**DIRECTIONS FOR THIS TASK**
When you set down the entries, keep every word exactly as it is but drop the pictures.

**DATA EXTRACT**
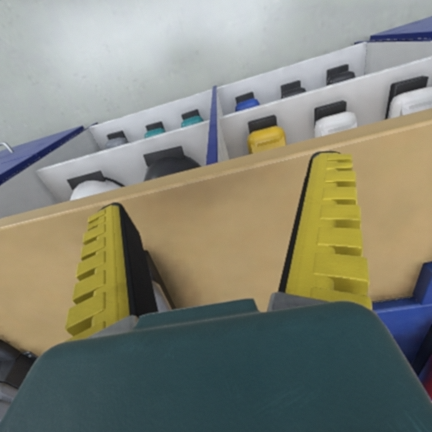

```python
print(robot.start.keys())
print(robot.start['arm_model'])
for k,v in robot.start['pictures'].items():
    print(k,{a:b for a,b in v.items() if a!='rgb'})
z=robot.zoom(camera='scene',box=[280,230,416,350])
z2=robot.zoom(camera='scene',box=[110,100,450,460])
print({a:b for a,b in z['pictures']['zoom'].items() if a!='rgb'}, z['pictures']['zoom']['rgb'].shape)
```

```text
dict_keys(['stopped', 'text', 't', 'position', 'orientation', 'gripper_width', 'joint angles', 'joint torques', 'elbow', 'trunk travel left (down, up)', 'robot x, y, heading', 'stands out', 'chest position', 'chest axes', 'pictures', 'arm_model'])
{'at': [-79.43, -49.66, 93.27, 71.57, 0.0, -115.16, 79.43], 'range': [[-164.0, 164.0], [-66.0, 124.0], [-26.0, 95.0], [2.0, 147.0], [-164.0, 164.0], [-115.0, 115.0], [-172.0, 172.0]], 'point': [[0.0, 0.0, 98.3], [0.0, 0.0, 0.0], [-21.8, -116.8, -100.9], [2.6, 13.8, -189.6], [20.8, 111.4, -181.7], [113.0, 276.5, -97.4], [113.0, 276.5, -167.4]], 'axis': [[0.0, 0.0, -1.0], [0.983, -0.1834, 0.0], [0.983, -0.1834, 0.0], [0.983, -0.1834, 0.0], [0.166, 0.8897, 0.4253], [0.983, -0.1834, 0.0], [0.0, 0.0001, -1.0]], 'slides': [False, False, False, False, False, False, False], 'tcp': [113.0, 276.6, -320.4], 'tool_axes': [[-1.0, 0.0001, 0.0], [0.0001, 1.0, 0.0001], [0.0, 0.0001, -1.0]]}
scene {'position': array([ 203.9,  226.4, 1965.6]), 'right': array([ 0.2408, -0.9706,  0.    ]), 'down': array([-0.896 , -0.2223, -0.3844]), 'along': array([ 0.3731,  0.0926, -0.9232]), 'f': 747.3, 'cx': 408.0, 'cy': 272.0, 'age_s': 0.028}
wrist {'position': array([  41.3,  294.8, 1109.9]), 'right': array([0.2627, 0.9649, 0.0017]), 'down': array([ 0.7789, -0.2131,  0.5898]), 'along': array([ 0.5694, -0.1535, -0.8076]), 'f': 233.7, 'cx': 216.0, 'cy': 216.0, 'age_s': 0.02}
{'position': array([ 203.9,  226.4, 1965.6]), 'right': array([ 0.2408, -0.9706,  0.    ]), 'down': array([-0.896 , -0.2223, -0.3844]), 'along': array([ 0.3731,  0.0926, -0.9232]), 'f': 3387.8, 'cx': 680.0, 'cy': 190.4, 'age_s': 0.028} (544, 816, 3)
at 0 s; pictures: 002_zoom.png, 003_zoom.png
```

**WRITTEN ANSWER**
```python
print(robot.start.keys())
print(robot.start['arm_model'])
for k,v in robot.start['pictures'].items():
    print(k,{a:b for a,b in v.items() if a!='rgb'})
z=robot.zoom(camera='scene',box=[280,230,416,350])
z2=robot.zoom(camera='scene',box=[110,100,450,460])
print({a:b for a,b in z['pictures']['zoom'].items() if a!='rgb'}, z['pictures']['zoom']['rgb'].shape)
```

```text
dict_keys(['stopped', 'text', 't', 'position', 'orientation', 'gripper_width', 'joint angles', 'joint torques', 'elbow', 'trunk travel left (down, up)', 'robot x, y, heading', 'stands out', 'chest position', 'chest axes', 'pictures', 'arm_model'])
{'at': [-79.43, -49.66, 93.27, 71.57, 0.0, -115.16, 79.43], 'range': [[-164.0, 164.0], [-66.0, 124.0], [-26.0, 95.0], [2.0, 147.0], [-164.0, 164.0], [-115.0, 115.0], [-172.0, 172.0]], 'point': [[0.0, 0.0, 98.3], [0.0, 0.0, 0.0], [-21.8, -116.8, -100.9], [2.6, 13.8, -189.6], [20.8, 111.4, -181.7], [113.0, 276.5, -97.4], [113.0, 276.5, -167.4]], 'axis': [[0.0, 0.0, -1.0], [0.983, -0.1834, 0.0], [0.983, -0.1834, 0.0], [0.983, -0.1834, 0.0], [0.166, 0.8897, 0.4253], [0.983, -0.1834, 0.0], [0.0, 0.0001, -1.0]], 'slides': [False, False, False, False, False, False, False], 'tcp': [113.0, 276.6, -320.4], 'tool_axes': [[-1.0, 0.0001, 0.0], [0.0001, 1.0, 0.0001], [0.0, 0.0001, -1.0]]}
scene {'position': array([ 203.9,  226.4, 1965.6]), 'right': array([ 0.2408, -0.9706,  0.    ]), 'down': array([-0.896 , -0.2223, -0.3844]), 'along': array([ 0.3731,  0.0926, -0.9232]), 'f': 747.3, 'cx': 408.0, 'cy': 272.0, 'age_s': 0.028}
wrist {'position': array([  41.3,  294.8, 1109.9]), 'right': array([0.2627, 0.9649, 0.0017]), 'down': array([ 0.7789, -0.2131,  0.5898]), 'along': array([ 0.5694, -0.1535, -0.8076]), 'f': 233.7, 'cx': 216.0, 'cy': 216.0, 'age_s': 0.02}
{'position': array([ 203.9,  226.4, 1965.6]), 'right': array([ 0.2408, -0.9706,  0.    ]), 'down': array([-0.896 , -0.2223, -0.3844]), 'along': array([ 0.3731,  0.0926, -0.9232]), 'f': 3387.8, 'cx': 680.0, 'cy': 190.4, 'age_s': 0.028} (544, 816, 3)
at 0 s; pictures: 002_zoom.png, 003_zoom.png
```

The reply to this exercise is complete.